In the years that followed, parts of the castle became a fief of the ministerialis, Jörg of Rabenstein, in 1476 other parts of the castle belonged to the Wichsenstein line of Bieberbach and another line, whose estate was however still a freehold. In 1484, another line of Wichsensteins was enfeoffed with the Lower Franconian castle at Hainstatt by the Bishop of Würzburg. After 1507, all enfeoffment of the castle ceased. A mid-16th-century map shows the castle as a ruin; it was probably finally destroyed in 1525 during the Peasants' War.

In 1609, large parts of the ruins still survived as a document about the riding estate (Rittergut) of Wichsenstein testifies. After the family line was extinguished on the death of George of Wichsenstein zu Kirchschönbach (near Prichsenstadt) in November 1606 the Rittergut was sold on 24 November 1621 by its heirs to the Bishopric of Bamberg. In the deed of sale it was shown, however, as owned by free nobility, which was not the case for an episcopal fiefdom. Also, the castle was not mentioned.

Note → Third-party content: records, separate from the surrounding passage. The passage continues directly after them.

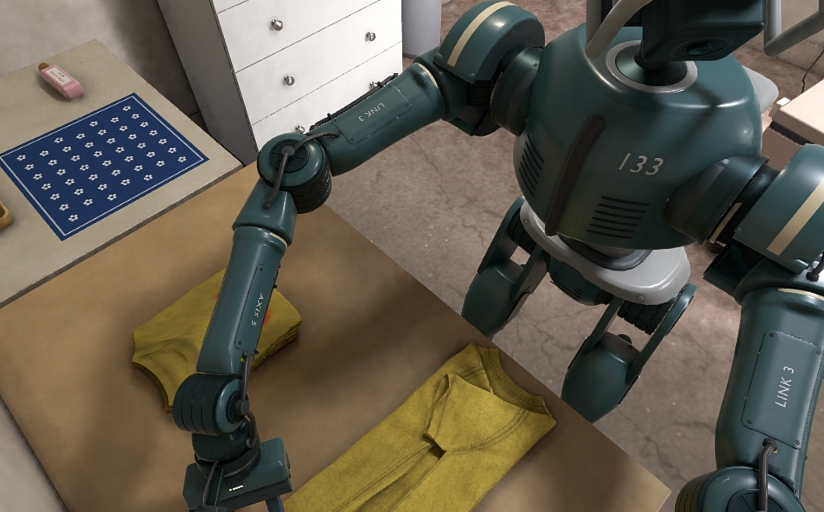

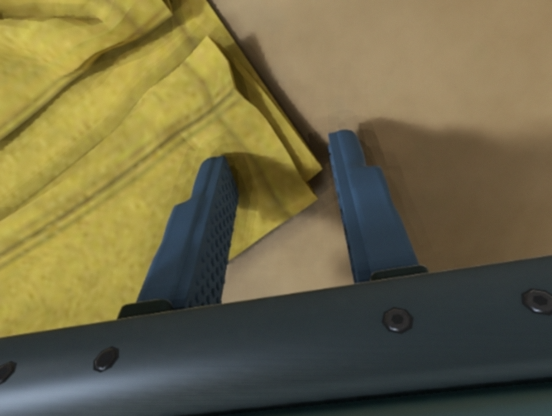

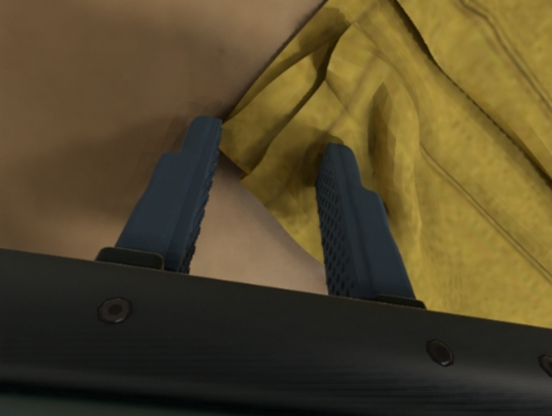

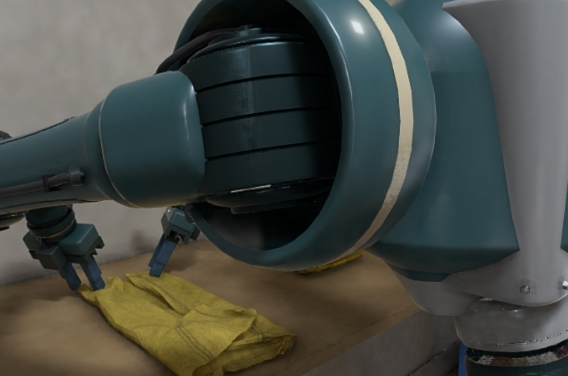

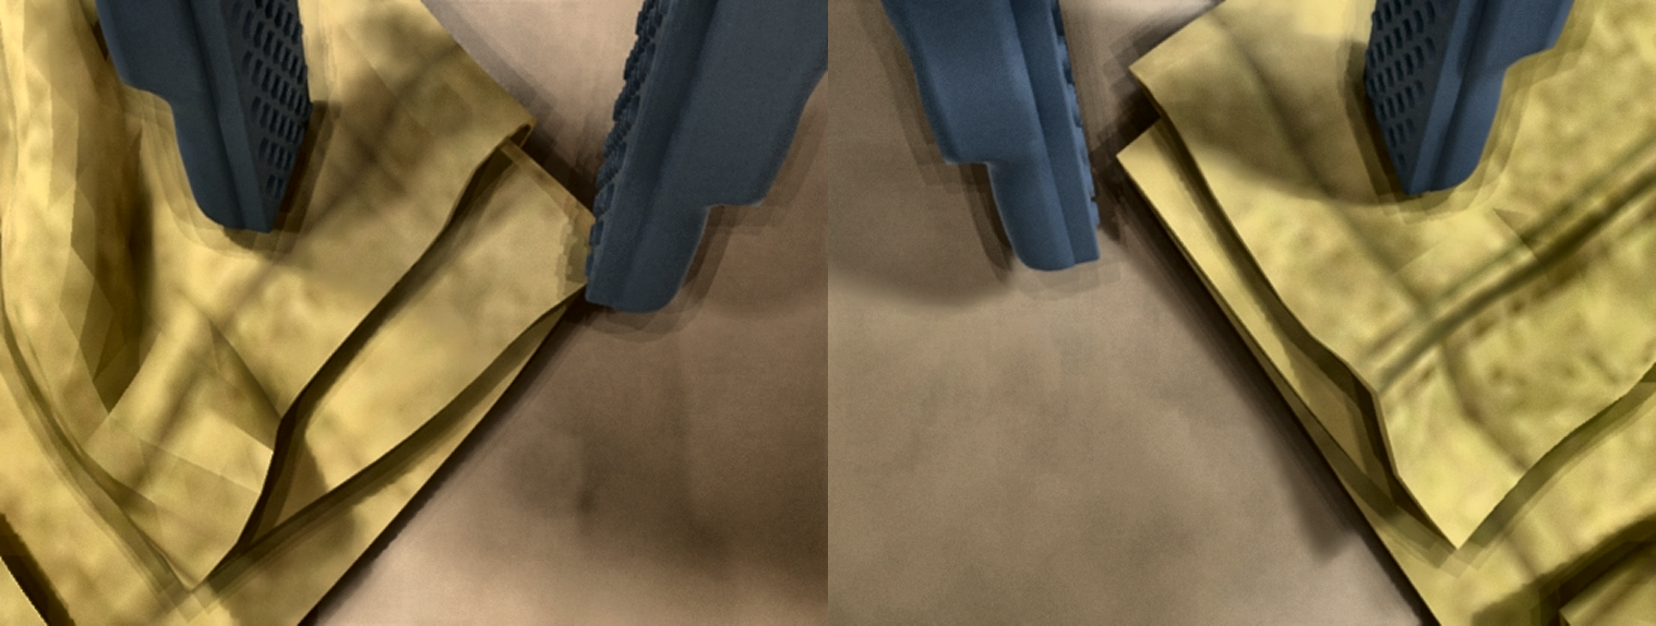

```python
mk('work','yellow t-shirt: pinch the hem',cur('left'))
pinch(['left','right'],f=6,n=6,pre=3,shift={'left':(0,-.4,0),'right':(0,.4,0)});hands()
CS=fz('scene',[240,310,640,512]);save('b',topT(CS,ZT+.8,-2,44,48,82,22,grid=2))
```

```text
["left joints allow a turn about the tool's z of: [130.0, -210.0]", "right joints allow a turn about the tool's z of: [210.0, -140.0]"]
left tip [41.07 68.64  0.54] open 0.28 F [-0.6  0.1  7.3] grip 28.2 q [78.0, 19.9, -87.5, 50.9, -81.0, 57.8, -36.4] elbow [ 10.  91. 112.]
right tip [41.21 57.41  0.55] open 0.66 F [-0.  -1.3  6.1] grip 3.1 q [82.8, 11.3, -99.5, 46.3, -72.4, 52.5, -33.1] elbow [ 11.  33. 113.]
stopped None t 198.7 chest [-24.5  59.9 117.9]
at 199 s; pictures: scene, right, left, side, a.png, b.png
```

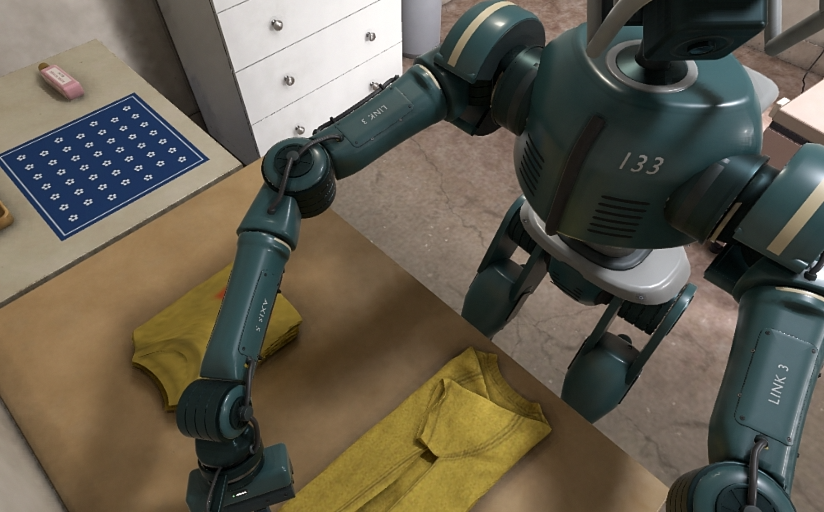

In 1828 the canon (Domkapitular), Franz Karl Freiherr von Münster, made the summit of the rock on which the castle stood, accessible. In 1876 large remnants of the ruins remained visible. In 1879 the state construction office in Bayreuth said that "apart from rocks there were still wall remains in the surrounding lower levels and in the private forest".

Today there are no traces of the castle left. Its site, which is open to the public, is a viewing rock and may be ascended from Wichsenstein on 207 steps.

The protected monument, which is described by the Bavarian State Office for Monument Protection as a "mediaeval castle site", bears the monument number D-4-6233-0095.

== Literature ==
- Walter Heinz: Ehemalige Adelssitze im Trubachtal – Ein Wegweiser für Heimatfreunde und Wanderer. Palm und Enke Verlag, Erlangen und Jena, 1996, ISBN 3-7896-0554-9, pp. 244–257.
- Gustav Voit, Walter Rüfer: Eine Burgenreise durch die Fränkische Schweiz, 2nd edition, Palm und Enke Verlag, Erlangen, 1991, ISBN 3-7896-0064-4, pp. 217–220.
- Hellmut Kunstmann: Die Burgen der südwestlichen Fränkischen Schweiz. 2nd edition, Kommissionsverlag Degener & Co., Neustadt an der Aisch, 1990, pp. 244–248.